21. La requérante n'est pas fondée à demander la déduction de la taxe sur la valeur ajoutée relative aux dépenses énoncées aux points 5 à 17 précités dès lors qu'elle n'établit pas que ces dépenses ont été engagées dans l'intérêt de l'exploitation de son entreprise.
22. Il résulte de tout ce qui précède que la requérante n'est pas fondée à soutenir que c'est à tort que, par le jugement attaqué, le tribunal administratif de Melun a rejeté sa demande tendant à la décharge des cotisations supplémentaires d'impôt sur le revenu mises à sa charge au titre des années 2014 et 2015 et des rappels de taxe sur la valeur ajoutée au titre de la période du 1er janvier 2014 au 31 décembre 2016 restant en litige après le dégrèvement prononcé le 10 décembre 2020. Les dispositions de l'article L. 761-1 du code de justice administrative font obstacle à ce que soit mis à la charge de l'État, qui n'est pas dans la présente instance la partie perdante, le versement de la somme que la requérante demande au titre des frais exposés par elle et non compris dans les dépens.
DECIDE :
Article 1er : La requête de Mme A... est rejetée.

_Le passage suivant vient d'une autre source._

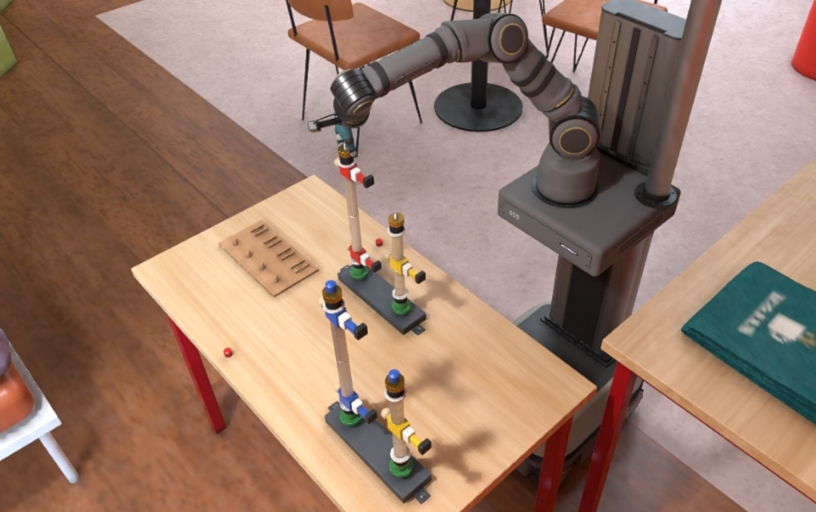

Article 2 : Le présent arrêt sera notifié à Mme D... A... et au ministre de l'économie, des finances et de la souveraineté industrielle et numérique.
Copie en sera adressée à la direction régionale des finances publiques d'Ile-de-France et de Paris.
Délibéré après l'audience du 21 mai 2025, à laquelle siégeaient :
- Mme Vidal, présidente de chambre,
- Mme Bories, présidente assesseure,
- Mme Breillon, première conseillère,
Rendu public par mise à disposition au greffe le 4 juin 2025.
La rapporteure,
A. BREILLONLa présidente,
S. VIDAL
Le greffier,
C. MONGIS
La République mande et ordonne au ministre de l'économie, des finances et de la souveraineté industrielle et numérique en ce qui le concerne ou à tous commissaires de justice à ce requis en ce qui concerne les voies de droit commun contre les parties privées, de pourvoir à l'exécution de la présente décision.